Can you remember what it was like the night before you had a big exam at school. That no matter how much you had prepared for it, you knew that the moment you sat down and you opened the test that it was going to be hard, very hard. This is a crazy thought that came to me this Saturday afternoon at the runners meeting just before the Self Transcendence 3100 mile race starts tomorrow morning. Clearly however, no matter what flight my imagination might take, it can never even begin to answer what is actually racing through the heart’s and mind’s of this tiny group of elite runners.
To compare the longest race in the world to a school exam is of course a frivolous exercise at best. It is one we sideline mortals pluck from bountiful baskets of metaphors. Ones such as this, will always remain painfully inadequate at capturing the reality of this race. At least I can remember that knot of nerves twisting in my belly, just before a test or a marathon for that matter. It is the only marker that I can use to identify with, to somehow try and grasp what it must be like to be here, with so great a task lying inexorably ahead for these runners. Where once there was a safe cushion of weeks, now there are but a few dwindling tender hours, and they are fleeing, it seems quicker than time itself is supposed to do. Truth to tell, I know that only those who have run here, can really know what the experience is like to run. The mountain ahead is just for them to scale.
I could have chosen a different comparison than a school exam. I could have said instead, the day before battle, or even, if you could picture it, the day before you are about to be born, but there is no adequate comparison to those who voluntarily choose to enter the 3100. Here there are but 10. One might like to call them warriors, or hero champions, but of themselves they do not cast such lofty definitions. They think of themselves simply as runners, without fanfare or any hint of self promotion.
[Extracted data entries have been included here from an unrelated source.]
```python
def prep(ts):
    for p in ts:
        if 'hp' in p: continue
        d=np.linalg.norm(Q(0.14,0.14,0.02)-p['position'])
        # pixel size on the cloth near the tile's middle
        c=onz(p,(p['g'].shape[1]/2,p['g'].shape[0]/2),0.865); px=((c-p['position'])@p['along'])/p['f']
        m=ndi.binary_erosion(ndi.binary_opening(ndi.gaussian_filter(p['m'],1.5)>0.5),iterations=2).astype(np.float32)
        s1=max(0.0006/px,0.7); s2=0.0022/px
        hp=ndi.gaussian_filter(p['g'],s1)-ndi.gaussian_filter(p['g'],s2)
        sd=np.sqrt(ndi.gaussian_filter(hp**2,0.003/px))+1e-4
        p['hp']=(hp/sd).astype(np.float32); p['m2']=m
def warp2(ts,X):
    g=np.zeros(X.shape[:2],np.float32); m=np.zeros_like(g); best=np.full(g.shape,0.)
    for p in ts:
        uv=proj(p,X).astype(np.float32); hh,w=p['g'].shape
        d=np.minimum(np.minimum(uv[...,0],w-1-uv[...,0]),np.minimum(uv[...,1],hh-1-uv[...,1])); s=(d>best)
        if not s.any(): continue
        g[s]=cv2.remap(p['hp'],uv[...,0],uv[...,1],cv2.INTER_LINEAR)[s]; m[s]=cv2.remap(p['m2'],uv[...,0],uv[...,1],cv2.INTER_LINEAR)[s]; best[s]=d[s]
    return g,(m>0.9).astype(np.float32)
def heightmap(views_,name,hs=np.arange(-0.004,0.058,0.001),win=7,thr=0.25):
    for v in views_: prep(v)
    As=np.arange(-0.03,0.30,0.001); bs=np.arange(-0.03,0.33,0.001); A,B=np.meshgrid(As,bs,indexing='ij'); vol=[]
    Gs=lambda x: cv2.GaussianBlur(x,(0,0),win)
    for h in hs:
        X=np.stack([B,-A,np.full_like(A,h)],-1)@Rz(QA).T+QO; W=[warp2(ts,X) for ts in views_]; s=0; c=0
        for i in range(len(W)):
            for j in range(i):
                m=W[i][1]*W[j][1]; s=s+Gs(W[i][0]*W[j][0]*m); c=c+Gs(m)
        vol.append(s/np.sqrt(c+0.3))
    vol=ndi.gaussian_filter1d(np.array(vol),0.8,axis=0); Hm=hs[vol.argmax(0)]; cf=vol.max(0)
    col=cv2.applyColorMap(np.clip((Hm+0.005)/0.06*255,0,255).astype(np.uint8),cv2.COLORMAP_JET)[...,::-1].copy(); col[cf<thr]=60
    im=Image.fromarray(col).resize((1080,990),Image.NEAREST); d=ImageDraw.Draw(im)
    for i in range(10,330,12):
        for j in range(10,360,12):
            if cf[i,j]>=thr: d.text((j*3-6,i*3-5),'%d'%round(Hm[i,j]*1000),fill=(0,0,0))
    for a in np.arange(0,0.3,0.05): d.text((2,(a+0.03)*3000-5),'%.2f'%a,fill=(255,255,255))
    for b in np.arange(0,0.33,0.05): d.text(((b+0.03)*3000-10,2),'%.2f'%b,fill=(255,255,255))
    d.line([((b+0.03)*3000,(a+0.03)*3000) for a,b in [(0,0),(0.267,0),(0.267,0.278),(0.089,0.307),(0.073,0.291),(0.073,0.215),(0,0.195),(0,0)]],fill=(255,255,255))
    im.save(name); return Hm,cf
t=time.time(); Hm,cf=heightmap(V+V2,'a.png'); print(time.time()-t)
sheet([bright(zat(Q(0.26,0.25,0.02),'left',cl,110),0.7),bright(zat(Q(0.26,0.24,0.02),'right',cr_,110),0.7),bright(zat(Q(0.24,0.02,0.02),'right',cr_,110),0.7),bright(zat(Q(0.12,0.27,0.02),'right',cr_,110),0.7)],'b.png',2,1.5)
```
Something has drawn them here to Queens and this the 15th time the race has been held. Something incalculable and undefinable and yet so real and certain within each, that they could not say no to it even if they tried. I look in their eyes and there is no fear, no worry, no complaint, no faint or clamoring wish to turn on their heels and head for home. They all look certain, even the 3 new ones who are running this Self Transcendence race or the first time.
[audio:http://perfectionjourney.org/wp-content/uploads/2011/06/Pradeep-Igor-Sarvagata.mp3|titles=Interview with Pradeep, Igor, Sarvagata]Pradeep tells me that the seed was planted 12 years ago when he came to NY for the first time. He was sharing a room with Namitaba one of the early champions of the race. He says, “he talked about it all the time.” In that moment he made a connection with the race that went deep. He applied many times he says, but it was only this year that he was fortunate in that a spot opened up just a short while ago.
Igor is from the Ukraine and he says that it was from reading fellow Ukranian Stutisheel’s books on running the race that helped inspire him. He has been to NY several times and run very well in the 6 and 10 day races and has prepared as well as anyone can for this most difficult event. He modestly confesses that he never dreamt that he could match Stutisheel’s incredible record in the race but felt strongly that he needed to come and do his best here.
“The very first time I heard about it, I decided I was going to make it.” Sarvagata has had the opportunity to see the race from the sidelines last summer. It has been clear for some time that he has a deep and compelling call within to run here.
When all of them are asked how they feel, their reactions seem unanimous. “I am just so happy that I am here, just to start is a dream come true” says Pradeep.
“The closer I get to the start, the less fear I feel,” says Igor. He says that he already felt that the race had started for him the moment he sent his entry form to NY.
Sarvagata says, “I am trying not to think about it. There are plenty of things you can do, and there are plenty of things that you won’t do, because you won’t know that you have to do it.”
The sense of family is already starting to build amongst this small group. The new ones have taken the first tentative steps to be initiated into the rare and tiny group of 3100 mile runners. When these 3 step away from starting line tomorrow, they will be equal and one with the others who have run here before and who are running again. Though perhaps lacking in experience, the journey ahead for the new ones is exactly the same as what confronts the more experienced ones. Sarvagata describes this sense of family he is already experiencing. He says that in that in shorter races, like the 6 and 10 day race, there is always some element of competition, “but here I don’t feel any of it. We are all in one boat.”
God alone knows how many hours and miles each has prepared in order to be here. Advice, both good and otherwise, has flooded in their direction from the moment they committed themselves to coming here. Pradeep says that one useful bit of advice he received was to picture that every time he trained for the race, that he should imagine that he was already running it.
Sarvagata tells me that the best advice he received before the race came just after he had been notified that he was accepted into the race. He was inspired to pick up a book of Sri Chinmoy’s aphorisms and this is the one he read.
Do not think
That you cannot do it.
Just think that God
Is definitely going to do it
In you, for you.
Sri Chinmoy, Twenty-Seven Thousand Aspiration-Plants, Part 64, Agni Press, 1984.